A new entrant to the passive RFID market today unveiled a system it claims can provide the read ranges and applications typical of active RFID equipment via lower-cost passive technology. Mojix, which had operated in stealth mode since its founding in 2004, will demonstrate its STAR (Space Time Array Reader) system later this week at the RFID Journal Live show in Las Vegas.

Mojix claims the STAR system, which works with EPCglobal Gen 2 passive RFID tags, can provide 20 times the read range (up to 600 feet), and 100 times the coverage area (up to 250,000 square feet) of conventional passive RFID equipment, for applications including presence detection and location tracking, authentication, asset tracking within the supply chain, and security scenarios.

The Mojix product uses advanced digital signal processing technology derived from deep space communications applications first developed at NASA, where the company’s CEO, Ramin Sadr, worked prior to founding Mojix.

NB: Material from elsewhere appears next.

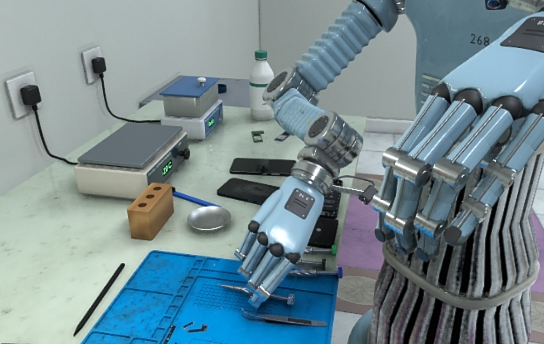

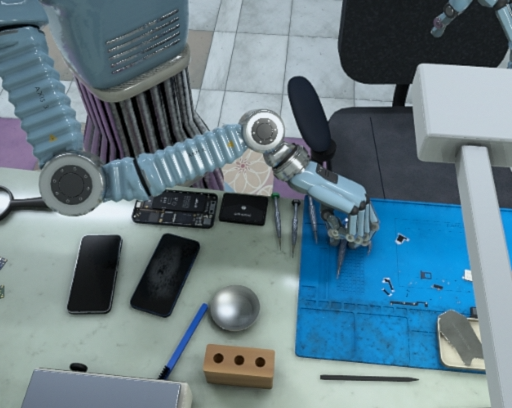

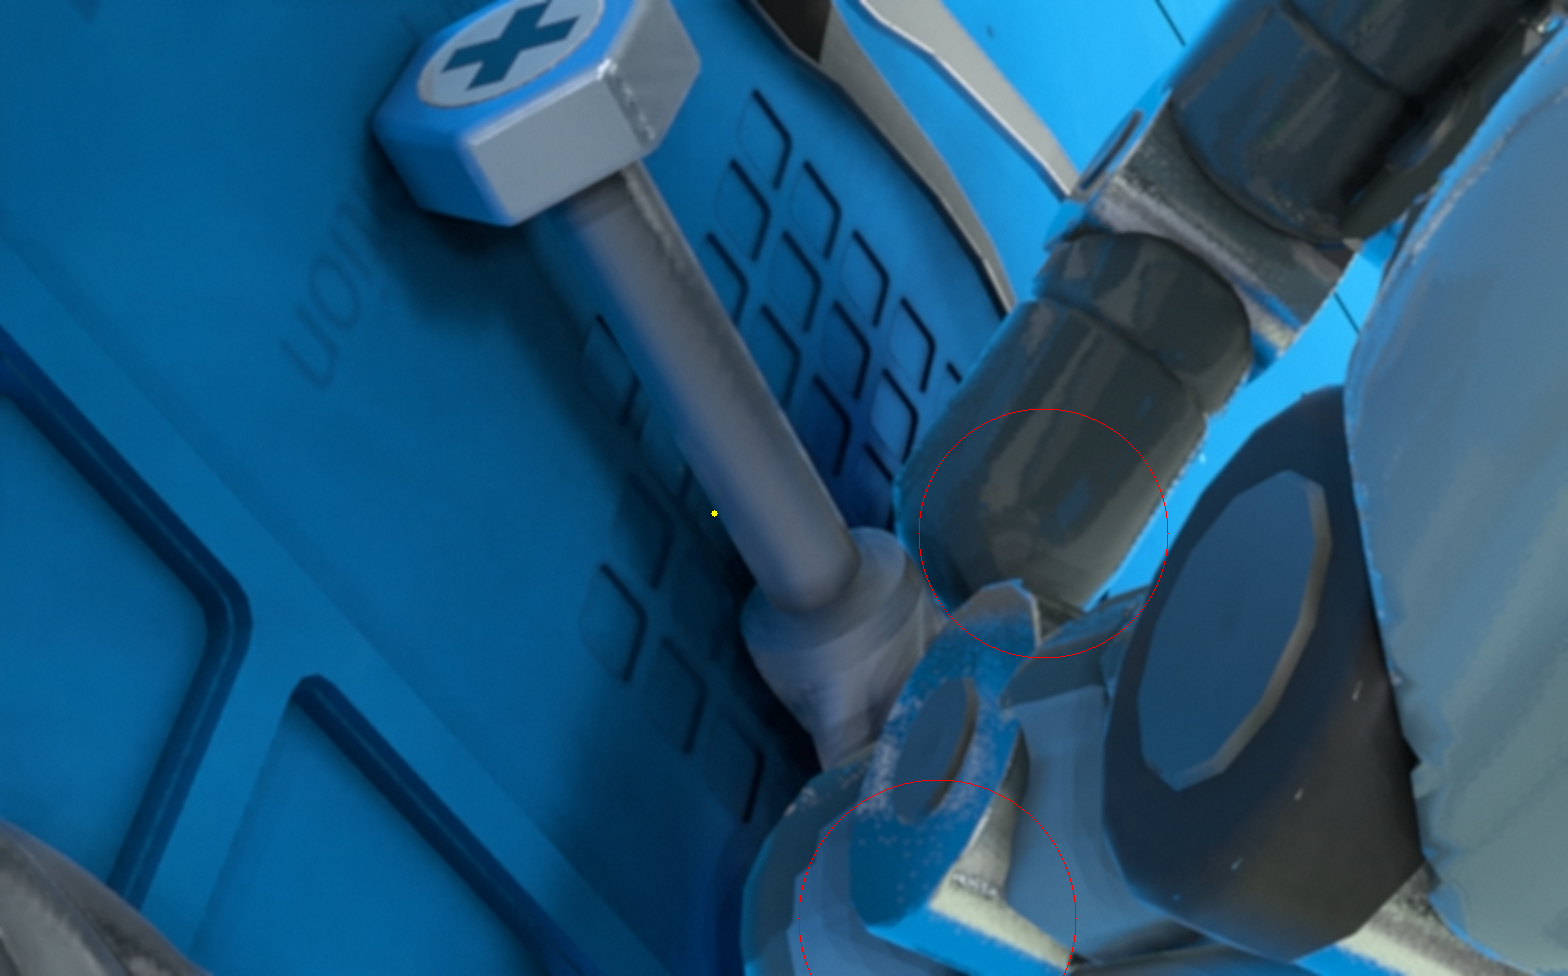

“Current RFID systems evolved from bar code readers, which are reliable, well-understood, and well-managed by WMS systems. But the technology is based on a fixed portal limited to a coverage area of about 2,500 square feet,” according to Kevin Duffy, senior vice president of sales and marketing at Mojix. The Mojix system “is designed not as a portal, but to provide a ubiquitous view of a three-dimensional volume of space,” Duffy said in a briefing with Managing Automation.